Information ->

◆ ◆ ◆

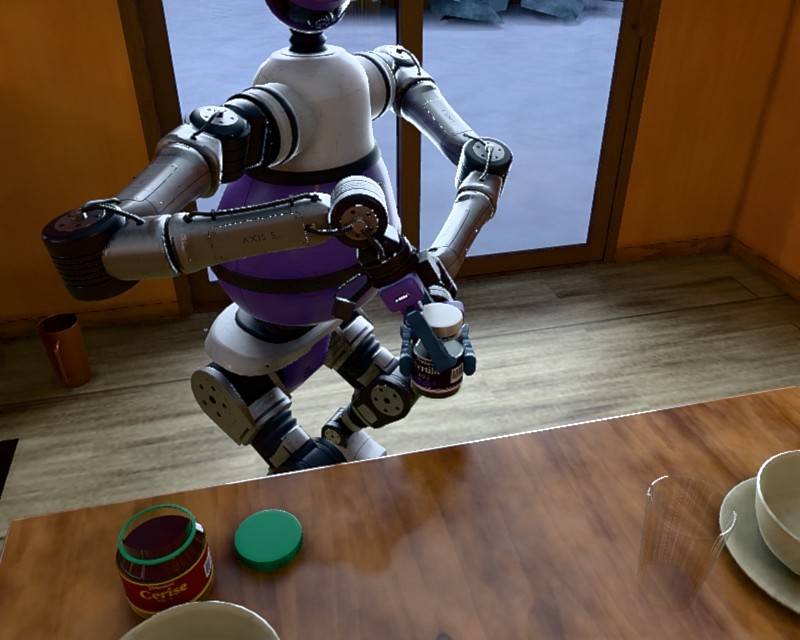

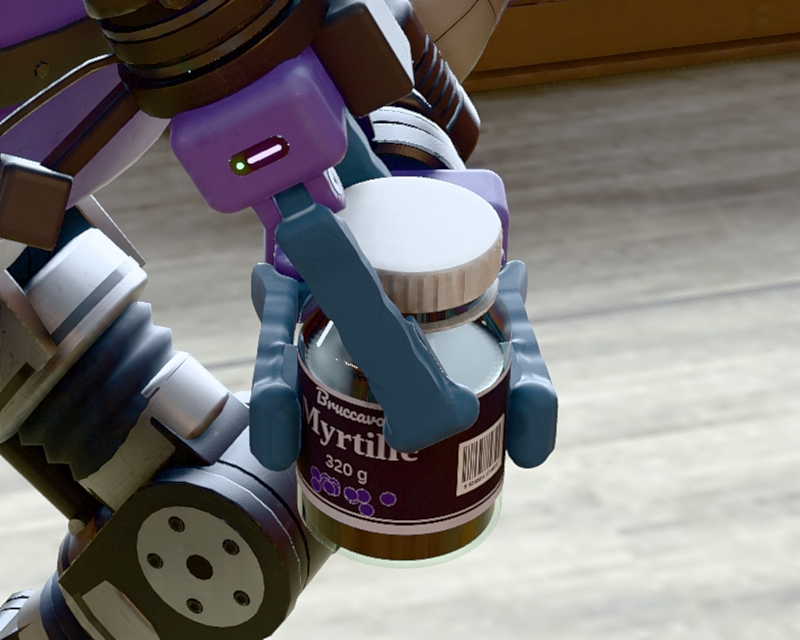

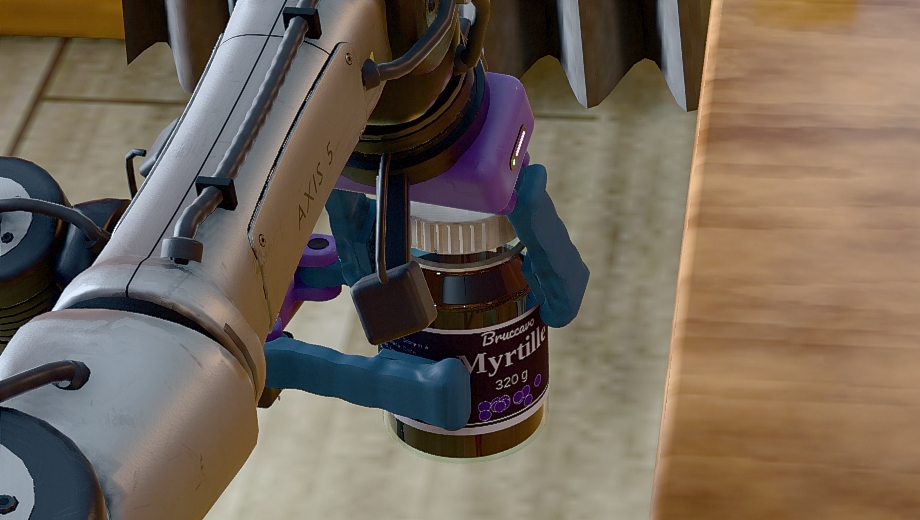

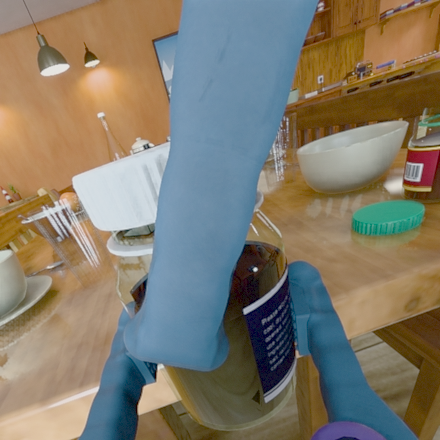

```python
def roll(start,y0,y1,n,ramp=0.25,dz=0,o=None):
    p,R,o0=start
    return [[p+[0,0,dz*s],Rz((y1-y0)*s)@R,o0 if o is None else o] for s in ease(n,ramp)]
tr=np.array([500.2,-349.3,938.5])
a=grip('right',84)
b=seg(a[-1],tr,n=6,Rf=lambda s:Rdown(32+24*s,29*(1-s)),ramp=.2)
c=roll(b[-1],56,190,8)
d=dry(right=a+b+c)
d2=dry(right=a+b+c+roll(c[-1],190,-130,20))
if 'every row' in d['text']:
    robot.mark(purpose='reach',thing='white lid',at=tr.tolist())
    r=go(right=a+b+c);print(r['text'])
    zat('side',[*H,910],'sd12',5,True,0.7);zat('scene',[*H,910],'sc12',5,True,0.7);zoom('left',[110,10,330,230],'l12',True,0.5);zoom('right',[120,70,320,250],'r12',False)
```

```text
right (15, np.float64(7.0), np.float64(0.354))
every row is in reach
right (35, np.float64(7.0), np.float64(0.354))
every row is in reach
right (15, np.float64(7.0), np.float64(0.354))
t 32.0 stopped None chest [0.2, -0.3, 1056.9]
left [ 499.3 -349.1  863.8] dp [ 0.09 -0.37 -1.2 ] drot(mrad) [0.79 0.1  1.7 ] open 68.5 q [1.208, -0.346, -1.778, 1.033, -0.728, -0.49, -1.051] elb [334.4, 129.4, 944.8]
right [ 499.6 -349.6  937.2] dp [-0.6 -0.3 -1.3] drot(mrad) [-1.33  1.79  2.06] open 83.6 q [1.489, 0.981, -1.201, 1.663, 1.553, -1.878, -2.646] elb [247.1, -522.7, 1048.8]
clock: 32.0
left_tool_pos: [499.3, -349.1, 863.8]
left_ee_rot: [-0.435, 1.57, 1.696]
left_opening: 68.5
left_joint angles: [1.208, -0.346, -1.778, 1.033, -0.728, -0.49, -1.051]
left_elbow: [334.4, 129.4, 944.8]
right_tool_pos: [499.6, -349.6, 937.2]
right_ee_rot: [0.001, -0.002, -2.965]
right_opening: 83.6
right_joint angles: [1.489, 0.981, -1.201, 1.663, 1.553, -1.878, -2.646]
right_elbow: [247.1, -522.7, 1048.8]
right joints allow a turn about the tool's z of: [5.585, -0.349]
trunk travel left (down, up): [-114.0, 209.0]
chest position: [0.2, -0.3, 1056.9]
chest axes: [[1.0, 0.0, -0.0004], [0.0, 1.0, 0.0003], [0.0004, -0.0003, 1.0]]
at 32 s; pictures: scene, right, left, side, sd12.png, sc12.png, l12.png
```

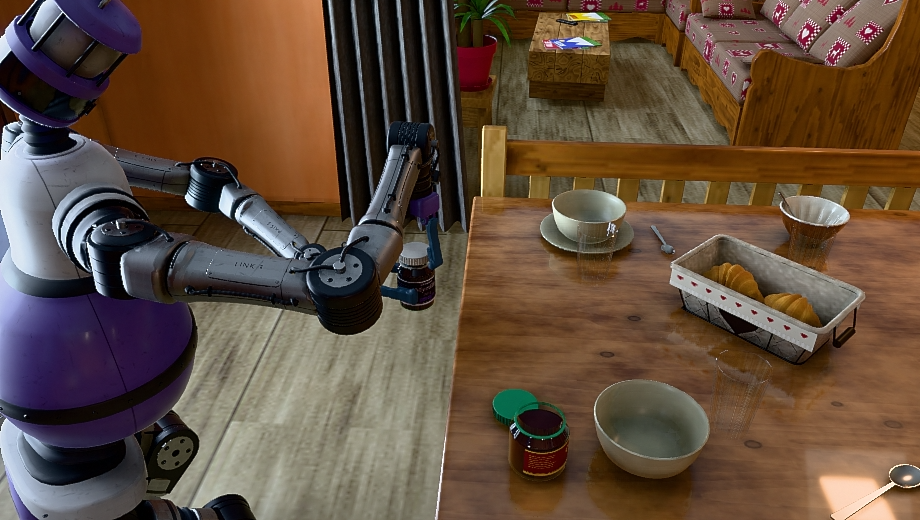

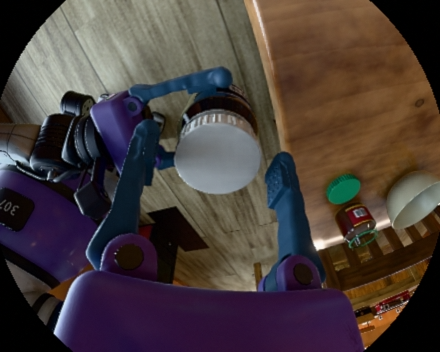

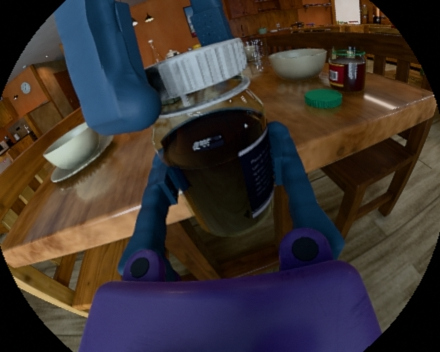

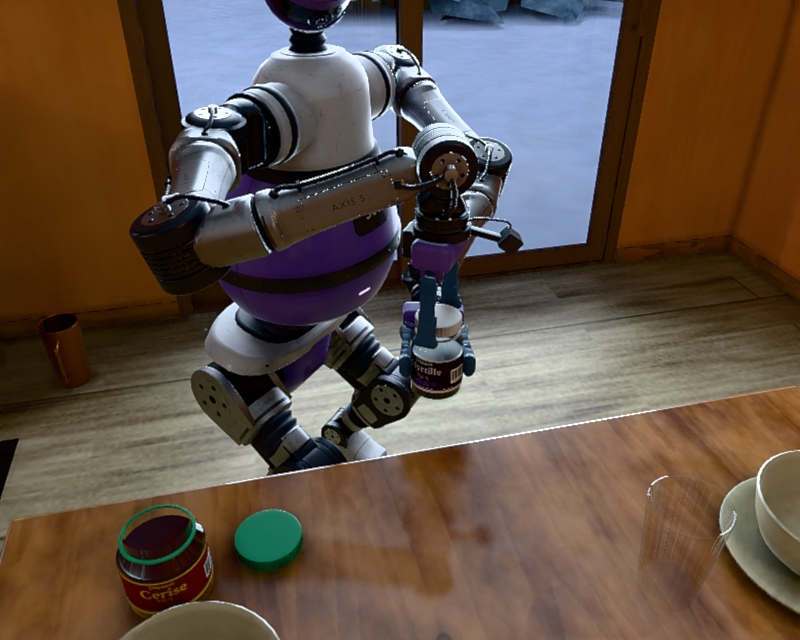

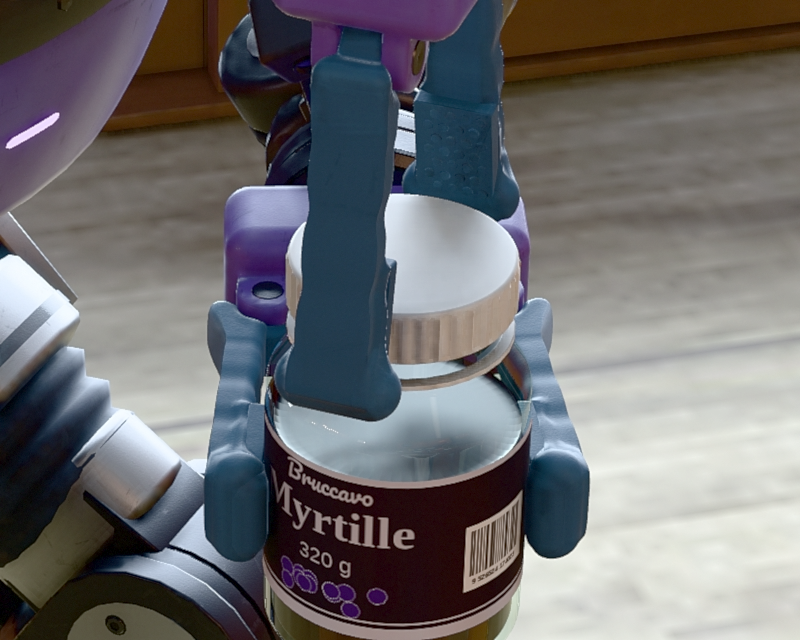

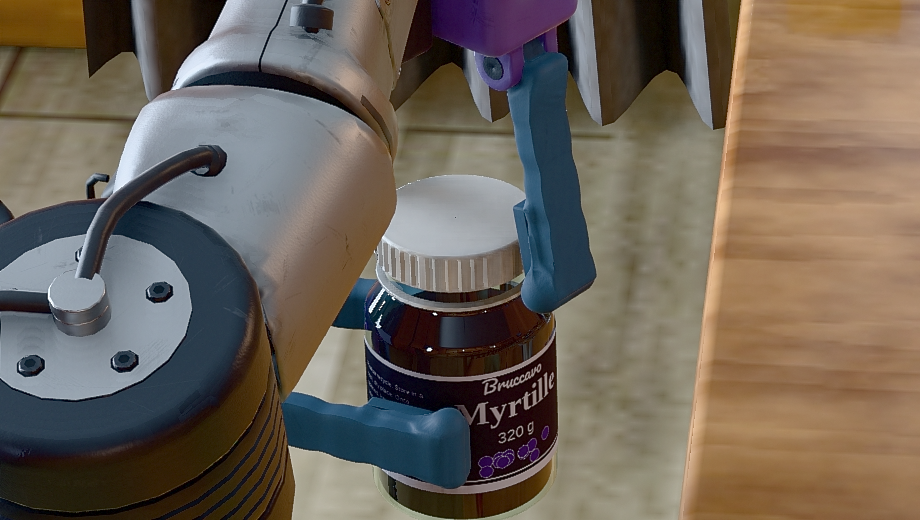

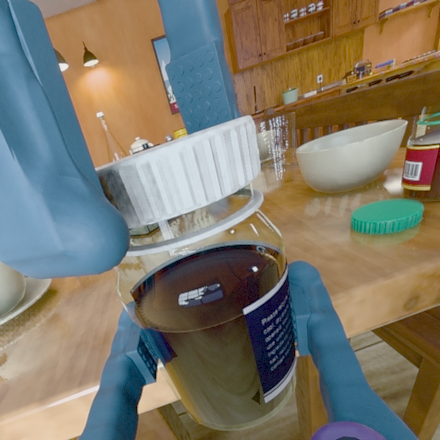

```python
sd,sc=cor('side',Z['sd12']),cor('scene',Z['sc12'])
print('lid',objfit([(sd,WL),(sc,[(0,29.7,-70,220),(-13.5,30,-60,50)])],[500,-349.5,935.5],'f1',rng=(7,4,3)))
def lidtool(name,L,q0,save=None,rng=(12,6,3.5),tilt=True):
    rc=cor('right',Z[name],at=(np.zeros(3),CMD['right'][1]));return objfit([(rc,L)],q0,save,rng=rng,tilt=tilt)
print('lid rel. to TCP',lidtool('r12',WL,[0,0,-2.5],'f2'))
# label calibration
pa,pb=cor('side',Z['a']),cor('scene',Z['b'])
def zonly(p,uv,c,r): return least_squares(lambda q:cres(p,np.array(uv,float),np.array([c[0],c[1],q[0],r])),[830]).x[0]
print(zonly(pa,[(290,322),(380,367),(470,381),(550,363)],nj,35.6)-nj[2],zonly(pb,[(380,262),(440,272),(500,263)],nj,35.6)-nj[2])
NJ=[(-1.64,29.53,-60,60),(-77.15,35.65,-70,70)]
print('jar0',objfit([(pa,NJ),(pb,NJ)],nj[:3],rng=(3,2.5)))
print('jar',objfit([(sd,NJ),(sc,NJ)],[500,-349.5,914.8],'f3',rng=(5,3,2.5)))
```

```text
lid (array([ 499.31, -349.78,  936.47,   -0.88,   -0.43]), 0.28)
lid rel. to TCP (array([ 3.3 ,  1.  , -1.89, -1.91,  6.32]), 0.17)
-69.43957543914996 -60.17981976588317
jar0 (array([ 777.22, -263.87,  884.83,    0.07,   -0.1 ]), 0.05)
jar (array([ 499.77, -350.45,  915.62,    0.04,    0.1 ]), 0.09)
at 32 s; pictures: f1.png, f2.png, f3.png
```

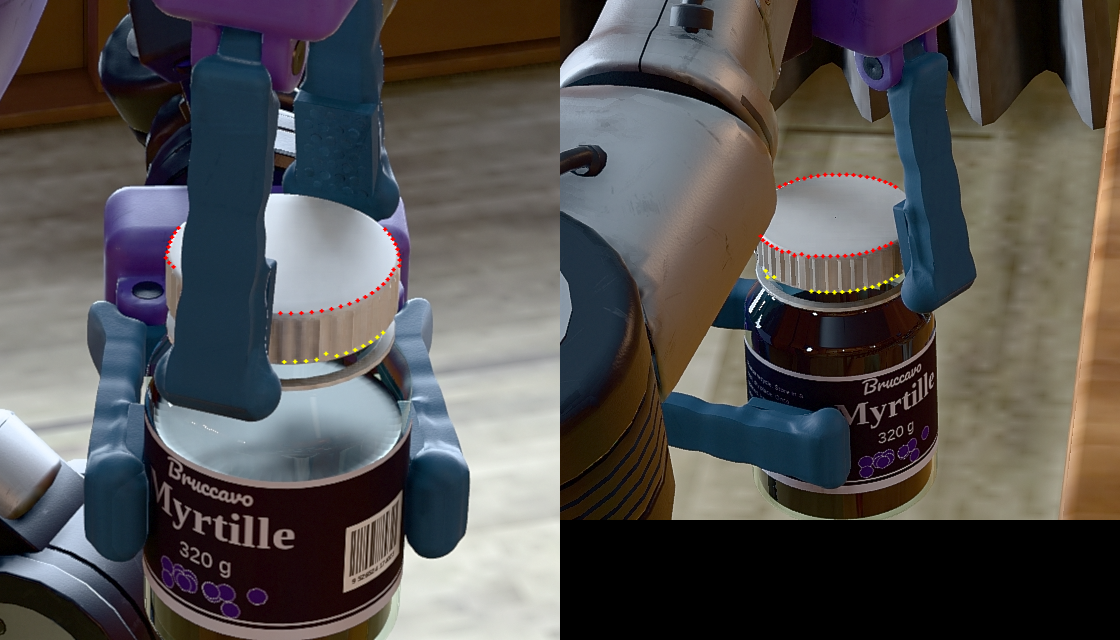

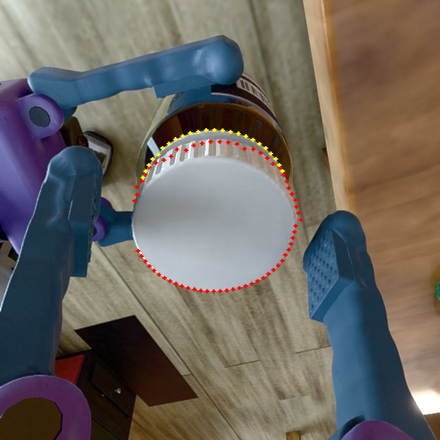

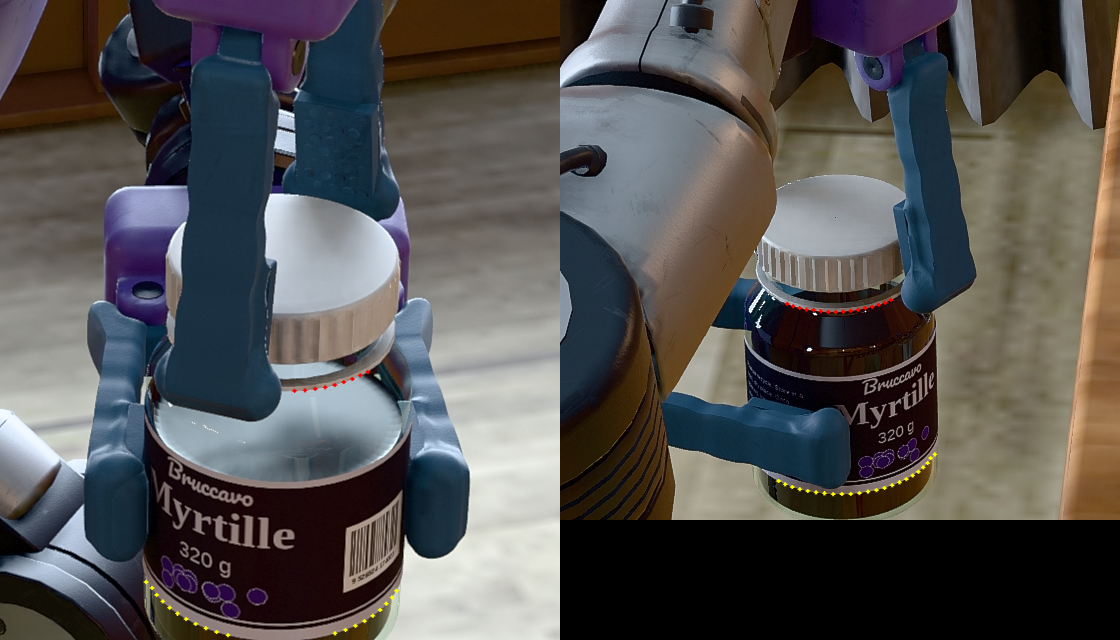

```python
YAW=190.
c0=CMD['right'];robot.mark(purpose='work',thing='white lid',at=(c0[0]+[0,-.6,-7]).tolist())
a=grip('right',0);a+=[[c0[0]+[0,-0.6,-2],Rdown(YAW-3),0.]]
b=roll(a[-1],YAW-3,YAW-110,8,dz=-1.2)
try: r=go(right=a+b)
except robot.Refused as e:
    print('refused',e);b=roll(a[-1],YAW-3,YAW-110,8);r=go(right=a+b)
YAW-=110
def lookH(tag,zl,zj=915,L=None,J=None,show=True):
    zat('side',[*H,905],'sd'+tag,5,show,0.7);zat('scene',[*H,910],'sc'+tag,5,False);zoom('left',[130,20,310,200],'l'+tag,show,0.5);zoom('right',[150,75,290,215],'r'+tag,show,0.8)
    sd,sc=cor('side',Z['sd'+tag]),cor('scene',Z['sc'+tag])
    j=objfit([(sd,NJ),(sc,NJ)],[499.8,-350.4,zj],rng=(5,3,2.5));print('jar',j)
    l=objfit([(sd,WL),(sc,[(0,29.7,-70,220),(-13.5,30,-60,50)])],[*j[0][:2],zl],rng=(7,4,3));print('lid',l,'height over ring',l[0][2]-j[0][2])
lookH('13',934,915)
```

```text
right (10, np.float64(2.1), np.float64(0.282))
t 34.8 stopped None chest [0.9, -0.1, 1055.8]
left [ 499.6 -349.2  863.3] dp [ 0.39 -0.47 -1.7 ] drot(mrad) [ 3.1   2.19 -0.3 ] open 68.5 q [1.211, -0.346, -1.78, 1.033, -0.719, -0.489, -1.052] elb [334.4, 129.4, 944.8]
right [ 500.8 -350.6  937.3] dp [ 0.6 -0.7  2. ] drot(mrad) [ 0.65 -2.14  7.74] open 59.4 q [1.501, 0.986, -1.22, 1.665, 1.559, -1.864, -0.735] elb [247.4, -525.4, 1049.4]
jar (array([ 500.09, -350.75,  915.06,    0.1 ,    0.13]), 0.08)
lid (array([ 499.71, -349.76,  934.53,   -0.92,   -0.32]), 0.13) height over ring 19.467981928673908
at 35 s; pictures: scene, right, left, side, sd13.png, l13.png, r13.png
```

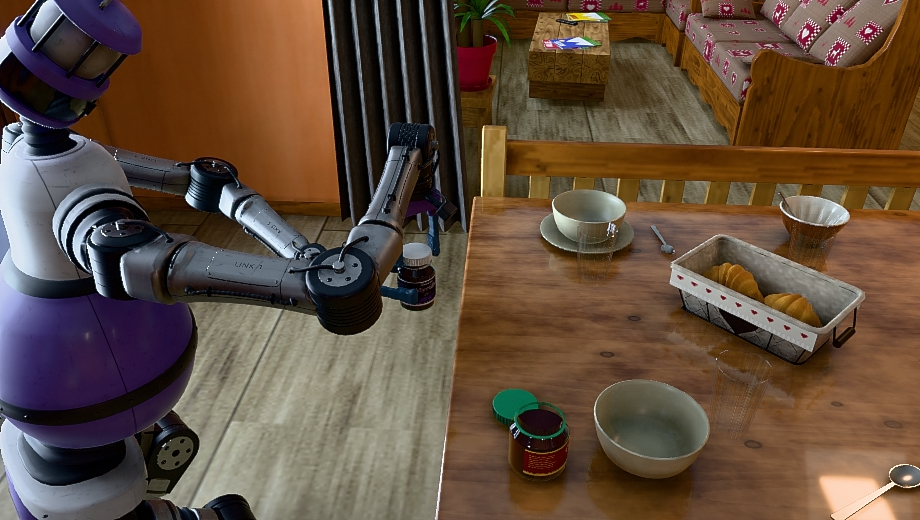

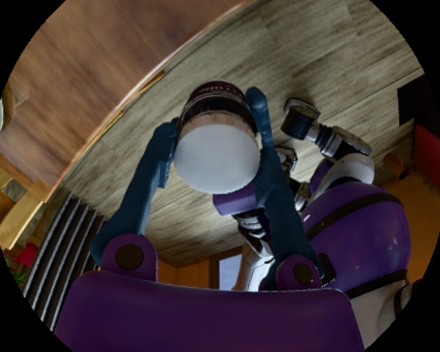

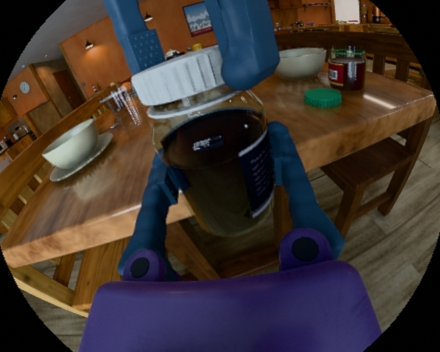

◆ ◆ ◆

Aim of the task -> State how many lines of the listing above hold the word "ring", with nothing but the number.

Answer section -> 2